All right, so it's not exactly Jose Reyes stealing home like he wanted to ... and I'm sure he would have liked to pull it off while the league was wearing Jackie Robinson's 42 (I hear that later in the homestand the Mets are holding Mo Vaughn night ... and Kevin Appier is throwing out the first pitch), but being the second runner to score on one wild pitch is something I would consider "close enough". It's sure as hell rarer than stealing home.
Tonight had to be some sort of rarity, where five Met runs scored on either wild pitches, sac flies, or double plays (is it me or is Gary Sheffield having a hell of a time getting around on a breaking ball much less a fastball?) You might consider the Mets 7-2 win an ugly victory. I on the other hand ...
No, that was pretty ugly. But it still counts.
The ugly part, in actuality, was all the attention on the continuing outfield adventures of Daniel Murphy. First, a runner tags from first on a fly ball to Murph ... a smart play by Scott Hairston knowing who was in the field. Then, going to third on the Murphy throw that handcuffed David Wright. And at this point you're probably thinking "oh great, every SNY camera is going to be trained on him for the rest of the night."

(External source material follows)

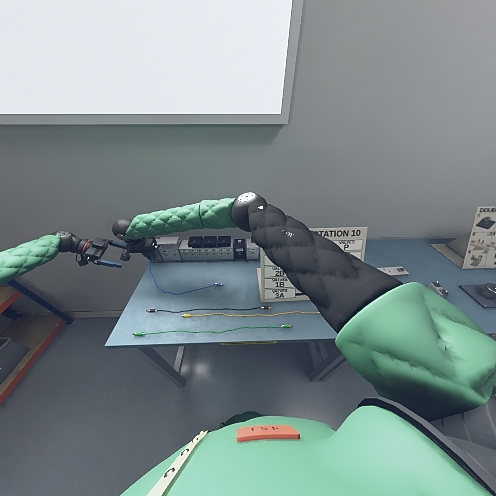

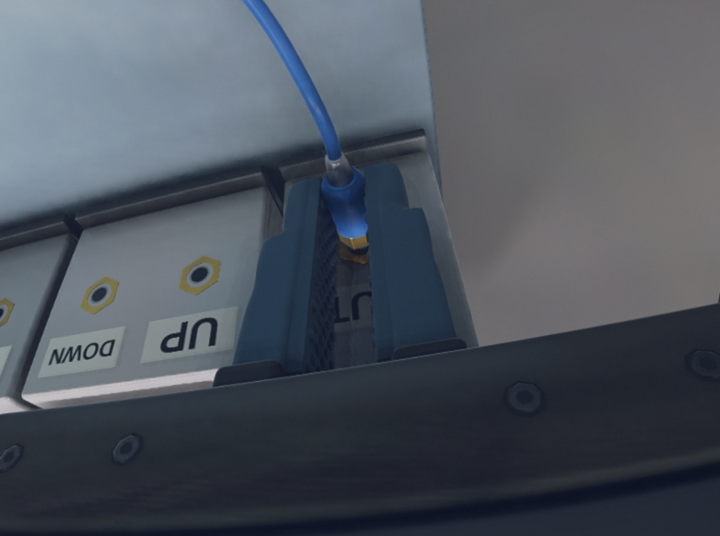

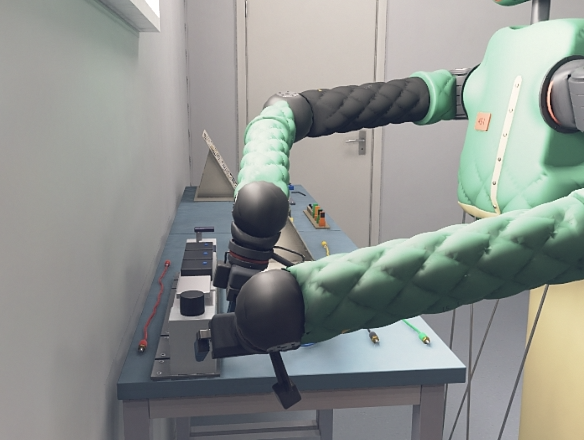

And then you realize: "S**t, the game is on ESPN too." Poor Murph.
Throw in the first Padre run, a single to left which an outfielder would have had a real chance to throw out Luis Rodriguez at the plate. An infielder in outfielder's clothing? Eh, not so much, as he threw the ball like he was holding second on a double play. As the kids like to say: "It's a process." But that doesn't mean that Daniel Murphy's defense isn't going to be scrutinized from now until the end of time (or until he robs Scott Rolen of a home run in the NLCS and turns it into a double play.) Welcome to your life, Danny Murphy.

Hopefully the process is coming to an end for Oliver Perez, who turned in a quality start on Wednesday against an opponent not named Phillies, Yankees, or Braves. Imagine that. Guess Dan Warthen's 'round the clock supervision is finally paying some dividends for Ollie. Or perhaps there's a Shake Shack burger on the top of every staircase in Kitti Field to entice Ollie to get his running in. Whatever works.